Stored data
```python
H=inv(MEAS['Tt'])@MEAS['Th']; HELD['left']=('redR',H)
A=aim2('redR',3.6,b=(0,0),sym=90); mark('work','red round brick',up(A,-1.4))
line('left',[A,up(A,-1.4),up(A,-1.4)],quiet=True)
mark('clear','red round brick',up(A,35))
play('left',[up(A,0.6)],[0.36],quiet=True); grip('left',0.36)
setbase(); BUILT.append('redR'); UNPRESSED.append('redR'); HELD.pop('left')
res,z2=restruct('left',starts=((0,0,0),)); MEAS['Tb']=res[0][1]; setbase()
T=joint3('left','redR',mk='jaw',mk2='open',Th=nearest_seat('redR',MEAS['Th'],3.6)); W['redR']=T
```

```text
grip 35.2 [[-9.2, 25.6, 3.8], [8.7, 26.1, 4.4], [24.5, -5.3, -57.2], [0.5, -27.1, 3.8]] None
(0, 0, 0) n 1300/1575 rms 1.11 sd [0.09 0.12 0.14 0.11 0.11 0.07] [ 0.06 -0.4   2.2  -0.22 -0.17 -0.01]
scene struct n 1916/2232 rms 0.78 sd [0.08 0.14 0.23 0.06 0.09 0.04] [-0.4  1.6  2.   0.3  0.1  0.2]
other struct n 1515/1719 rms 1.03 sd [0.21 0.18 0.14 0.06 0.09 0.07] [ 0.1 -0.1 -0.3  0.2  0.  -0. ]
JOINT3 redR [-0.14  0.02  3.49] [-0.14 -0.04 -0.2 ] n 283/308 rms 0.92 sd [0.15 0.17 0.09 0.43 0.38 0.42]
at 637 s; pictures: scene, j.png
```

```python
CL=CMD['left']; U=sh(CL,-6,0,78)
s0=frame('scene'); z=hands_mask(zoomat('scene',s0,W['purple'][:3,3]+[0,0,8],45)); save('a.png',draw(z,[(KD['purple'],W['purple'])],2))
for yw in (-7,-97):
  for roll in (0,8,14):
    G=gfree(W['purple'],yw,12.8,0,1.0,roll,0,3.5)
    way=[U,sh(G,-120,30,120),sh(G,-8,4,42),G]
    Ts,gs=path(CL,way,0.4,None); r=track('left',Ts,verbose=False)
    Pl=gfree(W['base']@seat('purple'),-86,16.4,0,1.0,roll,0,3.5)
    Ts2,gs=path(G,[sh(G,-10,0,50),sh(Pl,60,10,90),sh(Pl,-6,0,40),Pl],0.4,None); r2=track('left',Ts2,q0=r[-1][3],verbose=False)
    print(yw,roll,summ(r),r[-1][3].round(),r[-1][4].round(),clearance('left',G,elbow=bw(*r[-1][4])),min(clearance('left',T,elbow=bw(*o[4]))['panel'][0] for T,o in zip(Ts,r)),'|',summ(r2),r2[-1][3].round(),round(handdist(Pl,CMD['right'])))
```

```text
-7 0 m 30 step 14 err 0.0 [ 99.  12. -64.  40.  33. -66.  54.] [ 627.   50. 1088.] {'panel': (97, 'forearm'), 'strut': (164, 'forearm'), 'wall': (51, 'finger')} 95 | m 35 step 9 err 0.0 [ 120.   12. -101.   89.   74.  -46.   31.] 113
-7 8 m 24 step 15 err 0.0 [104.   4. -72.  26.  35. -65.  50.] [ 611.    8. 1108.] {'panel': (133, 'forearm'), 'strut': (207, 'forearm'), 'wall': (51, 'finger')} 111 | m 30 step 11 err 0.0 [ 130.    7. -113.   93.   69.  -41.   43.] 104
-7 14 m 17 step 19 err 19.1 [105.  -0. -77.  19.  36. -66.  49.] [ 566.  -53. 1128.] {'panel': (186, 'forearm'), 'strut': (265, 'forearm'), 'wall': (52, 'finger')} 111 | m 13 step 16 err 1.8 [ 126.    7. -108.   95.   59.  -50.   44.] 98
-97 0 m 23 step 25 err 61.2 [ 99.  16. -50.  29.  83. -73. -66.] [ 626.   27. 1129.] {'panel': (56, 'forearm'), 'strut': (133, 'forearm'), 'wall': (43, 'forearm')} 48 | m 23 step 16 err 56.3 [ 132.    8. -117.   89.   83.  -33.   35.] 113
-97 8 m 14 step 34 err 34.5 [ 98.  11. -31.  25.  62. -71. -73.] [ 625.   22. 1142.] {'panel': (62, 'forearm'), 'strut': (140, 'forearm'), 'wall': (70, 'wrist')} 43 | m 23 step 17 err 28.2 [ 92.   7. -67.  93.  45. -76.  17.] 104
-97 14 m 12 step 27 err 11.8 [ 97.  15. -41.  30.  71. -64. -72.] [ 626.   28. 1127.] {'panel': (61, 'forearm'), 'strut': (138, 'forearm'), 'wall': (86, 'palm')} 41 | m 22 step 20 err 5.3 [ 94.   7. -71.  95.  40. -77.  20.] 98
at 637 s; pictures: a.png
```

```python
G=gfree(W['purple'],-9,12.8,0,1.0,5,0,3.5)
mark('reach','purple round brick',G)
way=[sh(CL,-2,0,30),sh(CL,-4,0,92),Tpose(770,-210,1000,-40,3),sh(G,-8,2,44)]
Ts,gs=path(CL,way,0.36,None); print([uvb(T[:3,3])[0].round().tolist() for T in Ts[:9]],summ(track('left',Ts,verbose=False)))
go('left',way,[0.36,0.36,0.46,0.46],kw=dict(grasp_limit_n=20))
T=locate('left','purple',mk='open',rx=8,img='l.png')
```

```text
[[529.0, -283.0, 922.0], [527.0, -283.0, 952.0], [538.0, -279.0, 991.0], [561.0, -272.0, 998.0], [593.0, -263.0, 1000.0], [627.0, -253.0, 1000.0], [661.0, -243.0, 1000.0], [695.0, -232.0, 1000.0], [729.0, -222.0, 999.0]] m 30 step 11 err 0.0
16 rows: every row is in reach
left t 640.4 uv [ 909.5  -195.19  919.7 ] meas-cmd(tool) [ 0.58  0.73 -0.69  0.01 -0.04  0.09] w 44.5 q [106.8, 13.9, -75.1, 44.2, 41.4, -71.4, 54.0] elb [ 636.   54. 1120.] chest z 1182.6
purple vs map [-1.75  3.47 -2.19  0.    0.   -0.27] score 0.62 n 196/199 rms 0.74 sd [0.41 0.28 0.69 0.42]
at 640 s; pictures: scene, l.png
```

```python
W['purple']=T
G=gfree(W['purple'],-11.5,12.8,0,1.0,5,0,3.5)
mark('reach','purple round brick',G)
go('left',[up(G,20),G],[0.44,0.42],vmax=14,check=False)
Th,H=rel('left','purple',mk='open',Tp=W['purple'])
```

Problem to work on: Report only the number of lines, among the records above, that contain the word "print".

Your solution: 2